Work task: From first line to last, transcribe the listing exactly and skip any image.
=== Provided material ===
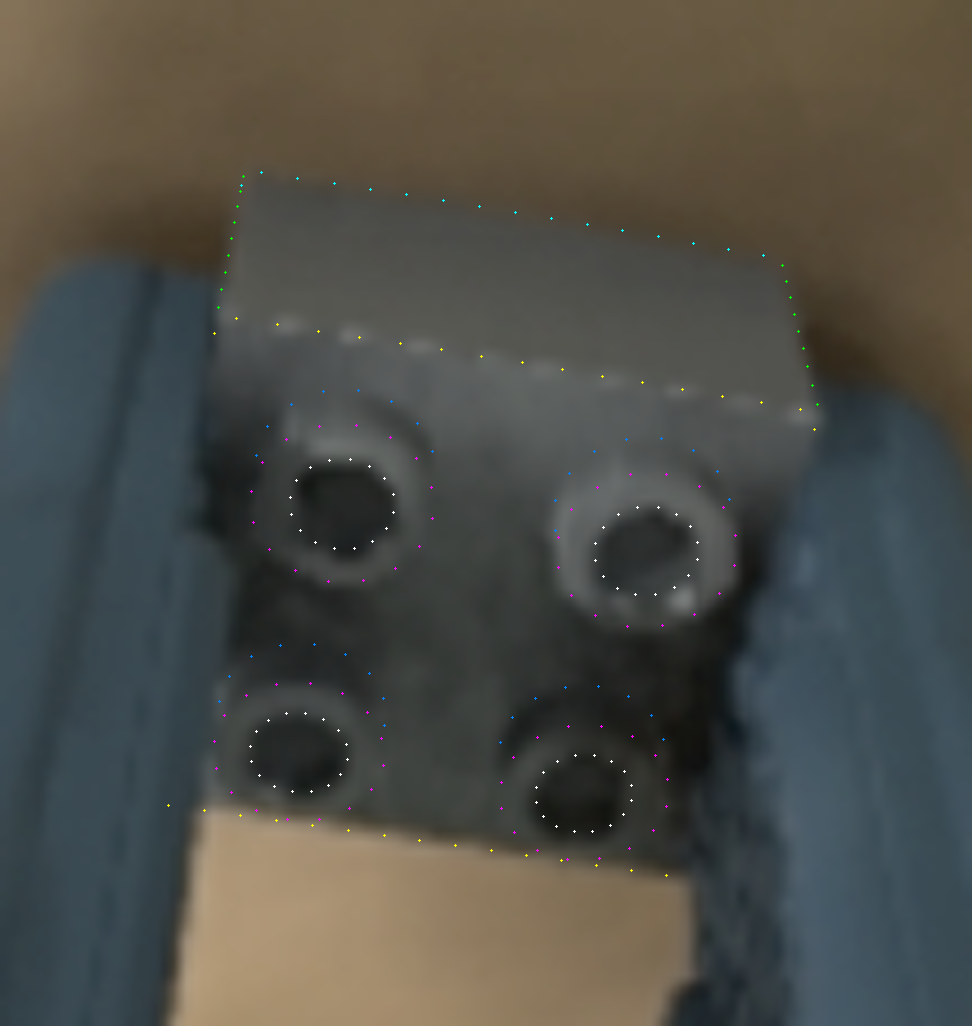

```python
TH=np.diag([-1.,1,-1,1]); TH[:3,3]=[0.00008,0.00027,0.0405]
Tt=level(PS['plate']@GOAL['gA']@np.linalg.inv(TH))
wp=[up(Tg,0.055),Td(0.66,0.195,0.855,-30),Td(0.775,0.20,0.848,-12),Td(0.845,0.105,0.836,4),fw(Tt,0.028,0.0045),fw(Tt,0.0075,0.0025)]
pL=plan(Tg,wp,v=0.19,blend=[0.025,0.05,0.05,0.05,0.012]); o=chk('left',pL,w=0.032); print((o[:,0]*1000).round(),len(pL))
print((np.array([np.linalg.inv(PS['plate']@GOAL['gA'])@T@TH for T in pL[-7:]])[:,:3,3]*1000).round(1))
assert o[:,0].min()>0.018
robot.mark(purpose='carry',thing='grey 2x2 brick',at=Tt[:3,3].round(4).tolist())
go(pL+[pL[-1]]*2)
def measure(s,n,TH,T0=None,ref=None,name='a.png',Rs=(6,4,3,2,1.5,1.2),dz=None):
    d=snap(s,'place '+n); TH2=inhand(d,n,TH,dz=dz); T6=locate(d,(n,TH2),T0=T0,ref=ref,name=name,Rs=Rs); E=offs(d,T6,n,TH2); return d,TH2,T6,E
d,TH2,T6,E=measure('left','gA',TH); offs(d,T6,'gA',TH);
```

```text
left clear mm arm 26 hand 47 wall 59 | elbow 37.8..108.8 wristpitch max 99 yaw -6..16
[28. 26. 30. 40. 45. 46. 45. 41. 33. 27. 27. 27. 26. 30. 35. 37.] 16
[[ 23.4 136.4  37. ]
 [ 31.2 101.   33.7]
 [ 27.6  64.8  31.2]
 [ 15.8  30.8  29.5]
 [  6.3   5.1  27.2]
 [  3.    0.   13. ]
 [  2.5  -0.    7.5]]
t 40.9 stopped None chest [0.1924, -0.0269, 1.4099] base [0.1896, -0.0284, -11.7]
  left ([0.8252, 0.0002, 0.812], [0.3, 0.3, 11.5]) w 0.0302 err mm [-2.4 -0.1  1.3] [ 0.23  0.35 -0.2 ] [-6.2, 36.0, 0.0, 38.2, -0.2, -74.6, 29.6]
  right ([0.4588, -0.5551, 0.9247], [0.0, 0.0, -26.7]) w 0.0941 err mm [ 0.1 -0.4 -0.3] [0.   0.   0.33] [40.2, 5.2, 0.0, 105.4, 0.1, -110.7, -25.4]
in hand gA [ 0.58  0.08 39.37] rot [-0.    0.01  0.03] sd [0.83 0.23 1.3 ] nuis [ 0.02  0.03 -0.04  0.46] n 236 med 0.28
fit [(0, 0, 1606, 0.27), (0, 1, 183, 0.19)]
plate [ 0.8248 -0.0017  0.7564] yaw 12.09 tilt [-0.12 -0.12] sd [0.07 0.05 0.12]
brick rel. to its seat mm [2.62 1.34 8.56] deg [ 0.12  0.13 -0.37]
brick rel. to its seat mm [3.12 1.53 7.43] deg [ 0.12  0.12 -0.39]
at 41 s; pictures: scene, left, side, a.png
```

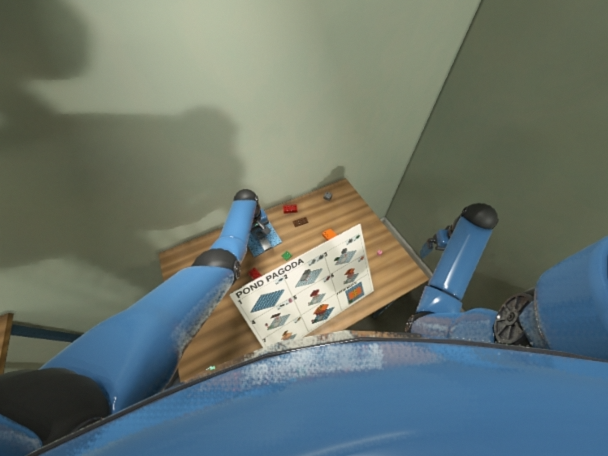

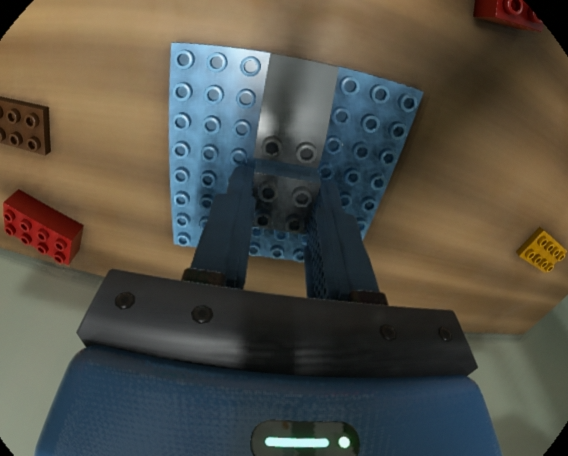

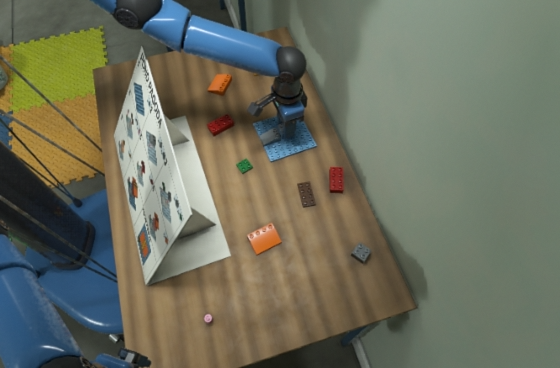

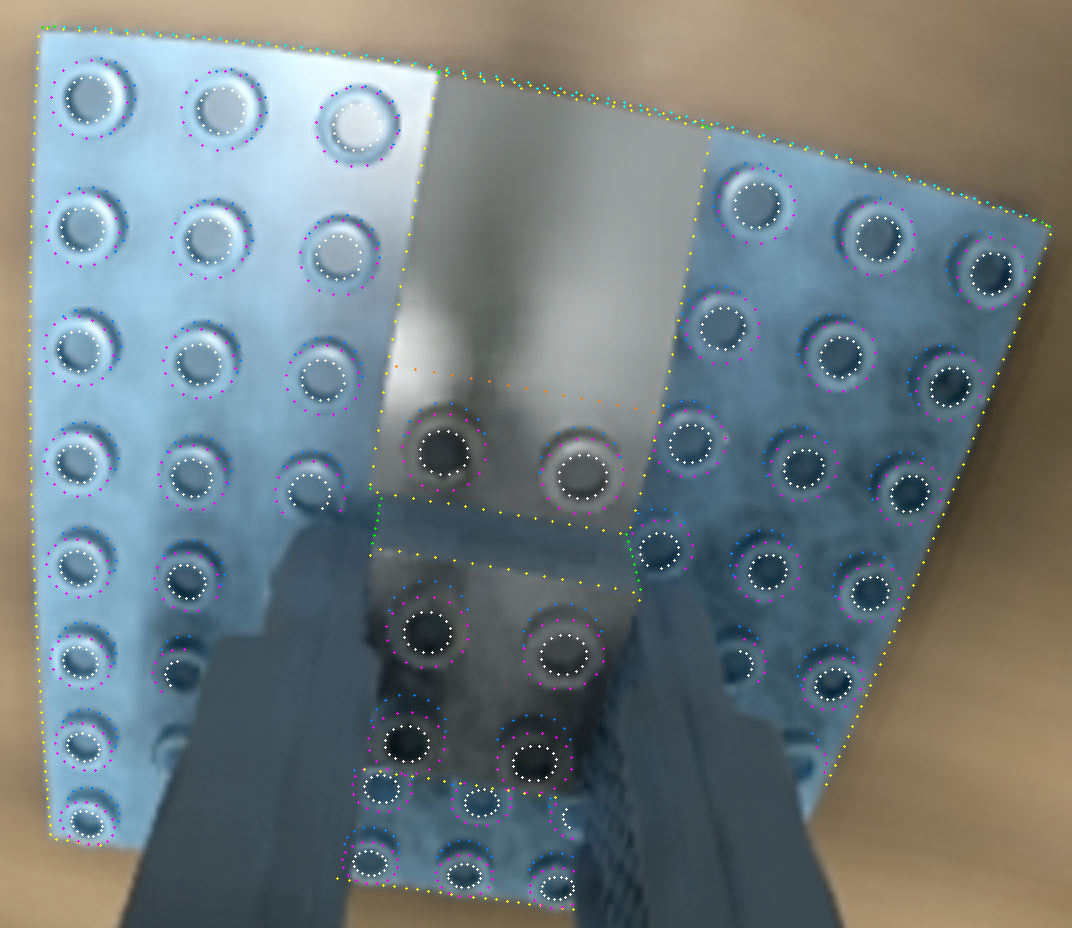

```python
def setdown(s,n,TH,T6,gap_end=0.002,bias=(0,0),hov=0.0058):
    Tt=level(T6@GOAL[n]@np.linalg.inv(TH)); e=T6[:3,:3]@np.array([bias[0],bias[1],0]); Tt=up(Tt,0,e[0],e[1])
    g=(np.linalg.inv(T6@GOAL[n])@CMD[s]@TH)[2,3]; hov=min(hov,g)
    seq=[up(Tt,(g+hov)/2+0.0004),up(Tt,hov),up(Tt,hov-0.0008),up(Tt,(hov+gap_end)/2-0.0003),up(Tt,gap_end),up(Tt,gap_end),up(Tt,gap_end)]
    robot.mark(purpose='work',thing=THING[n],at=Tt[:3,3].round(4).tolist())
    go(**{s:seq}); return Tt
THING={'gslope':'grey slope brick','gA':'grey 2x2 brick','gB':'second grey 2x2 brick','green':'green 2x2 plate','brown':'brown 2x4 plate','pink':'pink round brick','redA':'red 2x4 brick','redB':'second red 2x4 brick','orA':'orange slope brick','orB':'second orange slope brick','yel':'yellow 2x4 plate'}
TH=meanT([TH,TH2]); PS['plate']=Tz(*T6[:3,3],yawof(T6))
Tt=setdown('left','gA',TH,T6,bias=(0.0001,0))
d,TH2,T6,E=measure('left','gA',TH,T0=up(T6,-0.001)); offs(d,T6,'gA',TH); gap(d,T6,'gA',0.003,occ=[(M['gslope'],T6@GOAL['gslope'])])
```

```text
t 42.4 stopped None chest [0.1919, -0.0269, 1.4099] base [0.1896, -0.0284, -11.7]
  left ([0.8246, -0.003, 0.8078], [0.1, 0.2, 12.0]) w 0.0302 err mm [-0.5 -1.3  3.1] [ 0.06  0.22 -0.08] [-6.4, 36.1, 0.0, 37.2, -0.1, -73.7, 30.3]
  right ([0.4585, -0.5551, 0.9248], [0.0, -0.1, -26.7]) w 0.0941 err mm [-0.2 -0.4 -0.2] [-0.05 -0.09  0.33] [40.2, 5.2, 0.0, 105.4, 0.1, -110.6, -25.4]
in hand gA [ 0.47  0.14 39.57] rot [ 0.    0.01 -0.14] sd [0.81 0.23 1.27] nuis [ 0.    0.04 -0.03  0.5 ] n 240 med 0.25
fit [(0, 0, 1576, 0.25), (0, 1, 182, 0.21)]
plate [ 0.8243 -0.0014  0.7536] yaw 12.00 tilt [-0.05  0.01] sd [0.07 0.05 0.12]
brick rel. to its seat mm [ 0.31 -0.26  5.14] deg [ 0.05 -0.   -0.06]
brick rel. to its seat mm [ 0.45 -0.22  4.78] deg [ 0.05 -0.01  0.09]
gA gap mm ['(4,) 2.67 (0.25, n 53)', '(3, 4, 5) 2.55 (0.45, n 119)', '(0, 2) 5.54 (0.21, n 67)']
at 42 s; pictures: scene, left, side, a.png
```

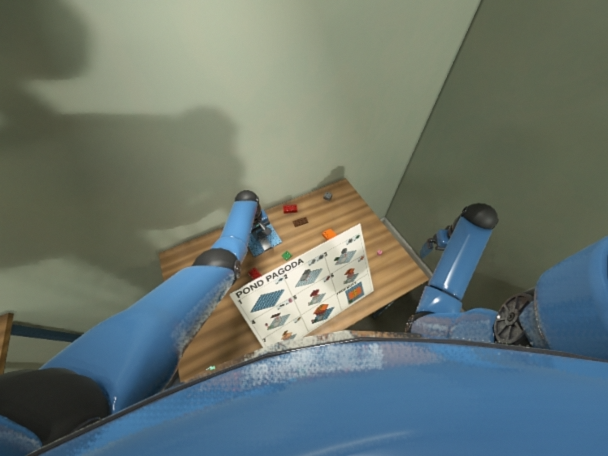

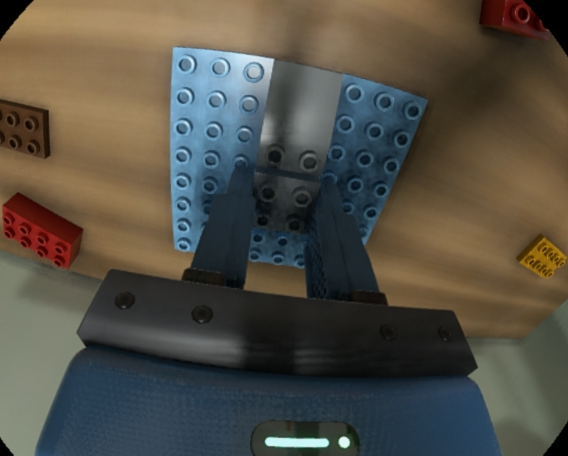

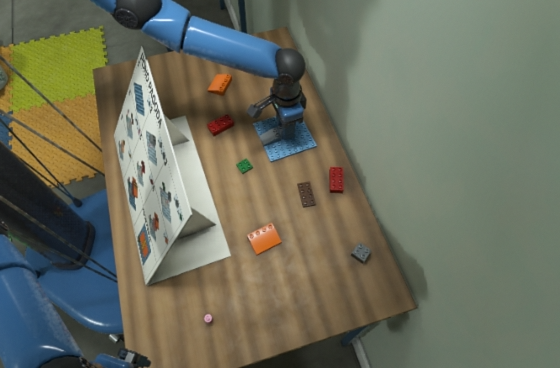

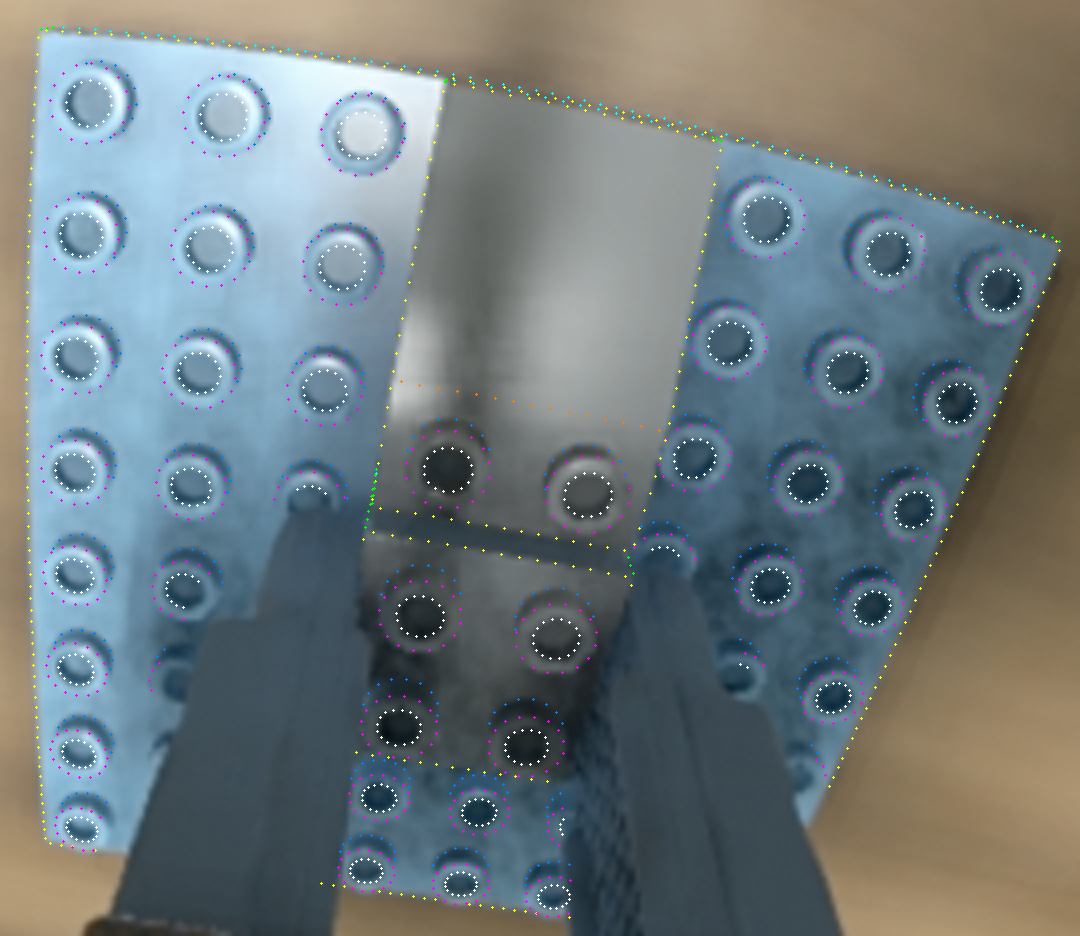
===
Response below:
```python
TH=np.diag([-1.,1,-1,1]); TH[:3,3]=[0.00008,0.00027,0.0405]
Tt=level(PS['plate']@GOAL['gA']@np.linalg.inv(TH))
wp=[up(Tg,0.055),Td(0.66,0.195,0.855,-30),Td(0.775,0.20,0.848,-12),Td(0.845,0.105,0.836,4),fw(Tt,0.028,0.0045),fw(Tt,0.0075,0.0025)]
pL=plan(Tg,wp,v=0.19,blend=[0.025,0.05,0.05,0.05,0.012]); o=chk('left',pL,w=0.032); print((o[:,0]*1000).round(),len(pL))
print((np.array([np.linalg.inv(PS['plate']@GOAL['gA'])@T@TH for T in pL[-7:]])[:,:3,3]*1000).round(1))
assert o[:,0].min()>0.018
robot.mark(purpose='carry',thing='grey 2x2 brick',at=Tt[:3,3].round(4).tolist())
go(pL+[pL[-1]]*2)
def measure(s,n,TH,T0=None,ref=None,name='a.png',Rs=(6,4,3,2,1.5,1.2),dz=None):
    d=snap(s,'place '+n); TH2=inhand(d,n,TH,dz=dz); T6=locate(d,(n,TH2),T0=T0,ref=ref,name=name,Rs=Rs); E=offs(d,T6,n,TH2); return d,TH2,T6,E
d,TH2,T6,E=measure('left','gA',TH); offs(d,T6,'gA',TH);
```

```text
left clear mm arm 26 hand 47 wall 59 | elbow 37.8..108.8 wristpitch max 99 yaw -6..16
[28. 26. 30. 40. 45. 46. 45. 41. 33. 27. 27. 27. 26. 30. 35. 37.] 16
[[ 23.4 136.4  37. ]
 [ 31.2 101.   33.7]
 [ 27.6  64.8  31.2]
 [ 15.8  30.8  29.5]
 [  6.3   5.1  27.2]
 [  3.    0.   13. ]
 [  2.5  -0.    7.5]]
t 40.9 stopped None chest [0.1924, -0.0269, 1.4099] base [0.1896, -0.0284, -11.7]
  left ([0.8252, 0.0002, 0.812], [0.3, 0.3, 11.5]) w 0.0302 err mm [-2.4 -0.1  1.3] [ 0.23  0.35 -0.2 ] [-6.2, 36.0, 0.0, 38.2, -0.2, -74.6, 29.6]
  right ([0.4588, -0.5551, 0.9247], [0.0, 0.0, -26.7]) w 0.0941 err mm [ 0.1 -0.4 -0.3] [0.   0.   0.33] [40.2, 5.2, 0.0, 105.4, 0.1, -110.7, -25.4]
in hand gA [ 0.58  0.08 39.37] rot [-0.    0.01  0.03] sd [0.83 0.23 1.3 ] nuis [ 0.02  0.03 -0.04  0.46] n 236 med 0.28
fit [(0, 0, 1606, 0.27), (0, 1, 183, 0.19)]
plate [ 0.8248 -0.0017  0.7564] yaw 12.09 tilt [-0.12 -0.12] sd [0.07 0.05 0.12]
brick rel. to its seat mm [2.62 1.34 8.56] deg [ 0.12  0.13 -0.37]
brick rel. to its seat mm [3.12 1.53 7.43] deg [ 0.12  0.12 -0.39]
at 41 s; pictures: scene, left, side, a.png
```





```python
def setdown(s,n,TH,T6,gap_end=0.002,bias=(0,0),hov=0.0058):
    Tt=level(T6@GOAL[n]@np.linalg.inv(TH)); e=T6[:3,:3]@np.array([bias[0],bias[1],0]); Tt=up(Tt,0,e[0],e[1])
    g=(np.linalg.inv(T6@GOAL[n])@CMD[s]@TH)[2,3]; hov=min(hov,g)
    seq=[up(Tt,(g+hov)/2+0.0004),up(Tt,hov),up(Tt,hov-0.0008),up(Tt,(hov+gap_end)/2-0.0003),up(Tt,gap_end),up(Tt,gap_end),up(Tt,gap_end)]
    robot.mark(purpose='work',thing=THING[n],at=Tt[:3,3].round(4).tolist())
    go(**{s:seq}); return Tt
THING={'gslope':'grey slope brick','gA':'grey 2x2 brick','gB':'second grey 2x2 brick','green':'green 2x2 plate','brown':'brown 2x4 plate','pink':'pink round brick','redA':'red 2x4 brick','redB':'second red 2x4 brick','orA':'orange slope brick','orB':'second orange slope brick','yel':'yellow 2x4 plate'}
TH=meanT([TH,TH2]); PS['plate']=Tz(*T6[:3,3],yawof(T6))
Tt=setdown('left','gA',TH,T6,bias=(0.0001,0))
d,TH2,T6,E=measure('left','gA',TH,T0=up(T6,-0.001)); offs(d,T6,'gA',TH); gap(d,T6,'gA',0.003,occ=[(M['gslope'],T6@GOAL['gslope'])])
```

```text
t 42.4 stopped None chest [0.1919, -0.0269, 1.4099] base [0.1896, -0.0284, -11.7]
  left ([0.8246, -0.003, 0.8078], [0.1, 0.2, 12.0]) w 0.0302 err mm [-0.5 -1.3  3.1] [ 0.06  0.22 -0.08] [-6.4, 36.1, 0.0, 37.2, -0.1, -73.7, 30.3]
  right ([0.4585, -0.5551, 0.9248], [0.0, -0.1, -26.7]) w 0.0941 err mm [-0.2 -0.4 -0.2] [-0.05 -0.09  0.33] [40.2, 5.2, 0.0, 105.4, 0.1, -110.6, -25.4]
in hand gA [ 0.47  0.14 39.57] rot [ 0.    0.01 -0.14] sd [0.81 0.23 1.27] nuis [ 0.    0.04 -0.03  0.5 ] n 240 med 0.25
fit [(0, 0, 1576, 0.25), (0, 1, 182, 0.21)]
plate [ 0.8243 -0.0014  0.7536] yaw 12.00 tilt [-0.05  0.01] sd [0.07 0.05 0.12]
brick rel. to its seat mm [ 0.31 -0.26  5.14] deg [ 0.05 -0.   -0.06]
brick rel. to its seat mm [ 0.45 -0.22  4.78] deg [ 0.05 -0.01  0.09]
gA gap mm ['(4,) 2.67 (0.25, n 53)', '(3, 4, 5) 2.55 (0.45, n 119)', '(0, 2) 5.54 (0.21, n 67)']
at 42 s; pictures: scene, left, side, a.png
```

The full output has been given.